I knew Gaile since grade school but we were never close. But somehow I feel like we were distant cousins, kind of the way I have come to feel about those I went to school with, if that makes sense.
And Facebook brings you so much closer without really being closer, if that makes any more sense?
Anyway, there is no denying that she was a beauty! I was always jealous of that in school! But I am sorry that I never got to know her
because, by all accounts, she was a rare find and someone I would have loved!
My condolences to her beautiful family and friends.
Rest in peace Gaile."
"She taught so much without even trying. Gaile spoke without words. She was a true and loyal friend and the most real person I have ever known. She was beautiful inside and out. Very few can make me smile with tears in my eyes. I have a hole in my heart but I am forever grateful that she was my friend."
"My heart goes out to Gaile's family and friends for the loss of such a bright shinning star. Gaile and I were best friends since junior high school. We remain close throughout the years even though we were separated by distance and life's craziness. We could always pick-up the phone knowing no matter the ups and downs, distance or time, we would still feel that close connection. Gaile and I were connected through our hearts. I will always love and miss her, and will think of the times and escapades we shared which will bring a smile to my face and will lift my heart. I will always be grateful for our friendship. Love you Gaile."
"Many share in the loss of your passing Gaile. You were a gift to many and have left a lasting impression on those who knew you. I am sad that you are gone, I pray that those who loved you will find comfort in the love that others have expressed in your tribute. You will live on in our hearts always."
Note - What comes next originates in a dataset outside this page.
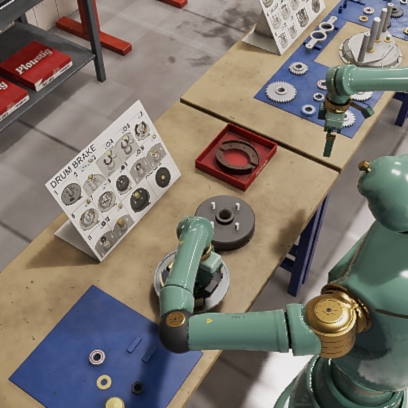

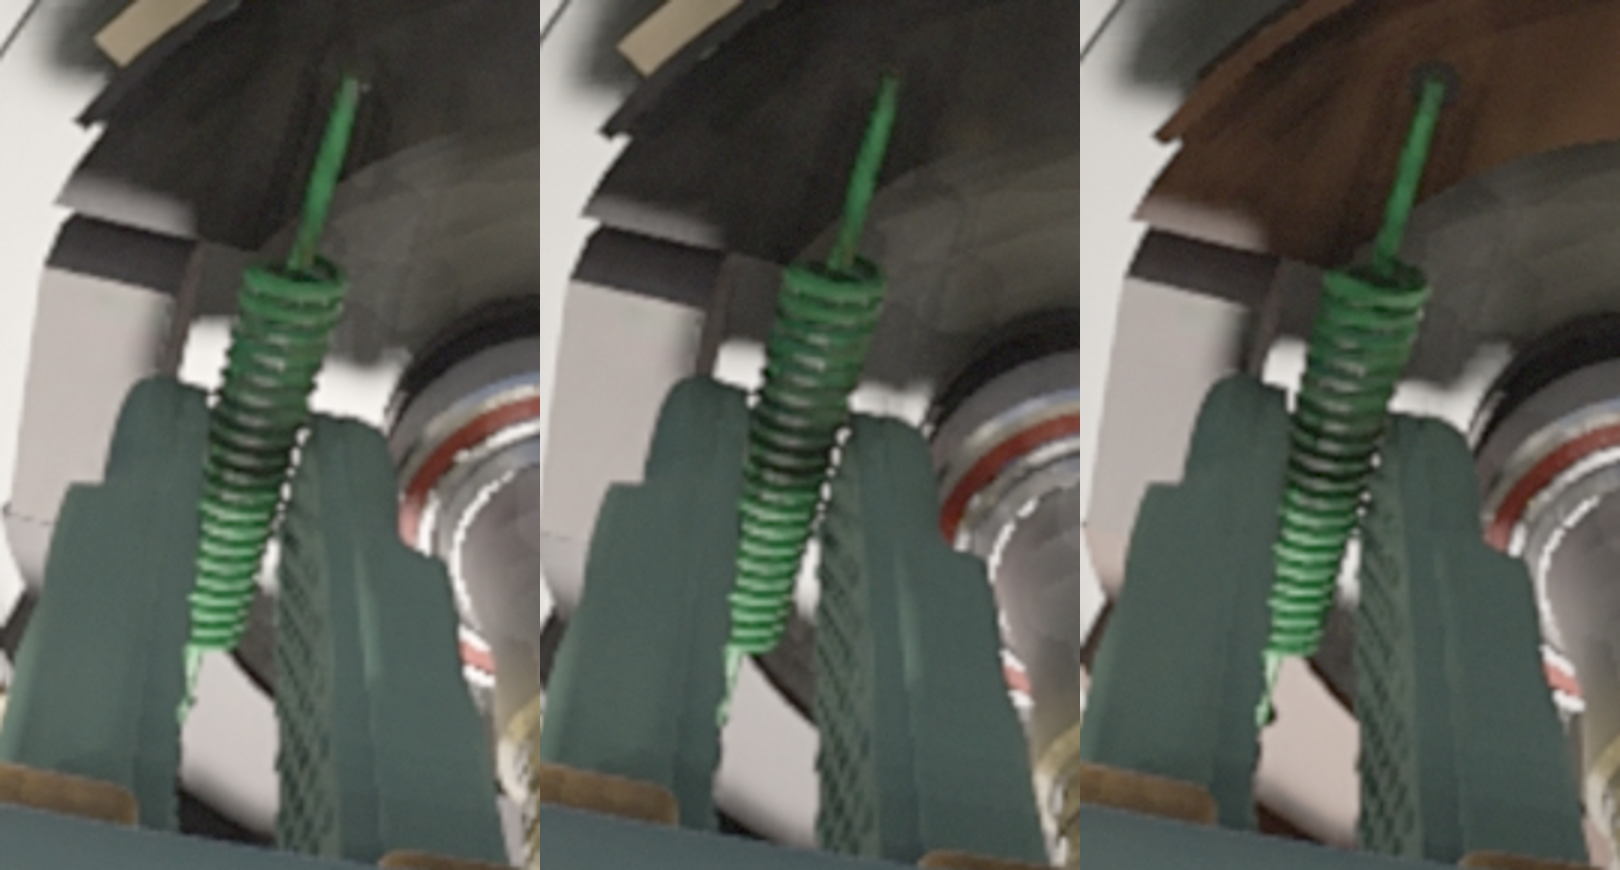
"Glenn, Renee, Alan, Ila, and beloved grandchildren. . .my heartfelt condolences. Gaile was one of my 'treasure box friends' . . .loving her the moment I met her in 7th grade, knowing I would love her forever. My heart is full of peace knowing she is now with Pearl and others who love her. . .and that we will see her again. The only difference with dying young or old, is that those who leave too soon are longer on the beautiful, glorious side of things. No doubt she is a standout in heaven too! Much love."
"Since i heard this news, i can not get Gaile off my mind.I have known Gaile for long, but not well. She however, always made me feel welcome and accepted, with that beautiful spirit and great smile. We shared a love for music, and she turned me onto some of the music i still listen to today. Rock on Gaile. Much love to your family, and loved ones that you leave behind. You will be missed."
"It seems impossible that our Beautiful Gaile is gone... Gaile would light up the room when she entered, turning heads with her God given beauty, and drawing you in with her confidence, honesty, and vitality. One never knew what Gaile had just been up to- you just knew you wanted to hear her stories and perspective on life. A problem solver and exceptional listener, Gaile was that friend you dreaded leaving, and couldn't wait to see again. Juggling work, friends, adventures, and Always supporting and embracing her family- Gaile was Everything. My sincerest condolences to Gaile's family and dear friends."
"Gaile would make you stand up...when you didn't think you could rise..."
"Lay in rest and enjoy the peace of heaven... you will be very missed by many... Love to remember your attachment to the grandkids and your devotion to your children. The get togethers and your fav "Mike's Hard Lemonade"...Forever you will be in all of our memories...."
"Rest in Peace my beautiful friend. Condolences to your family. Gaile was such a great person and was loved by so many. This is a great loss. Jay and I will always be grateful for your friendship and endless love. Heaven received a shinning STAR."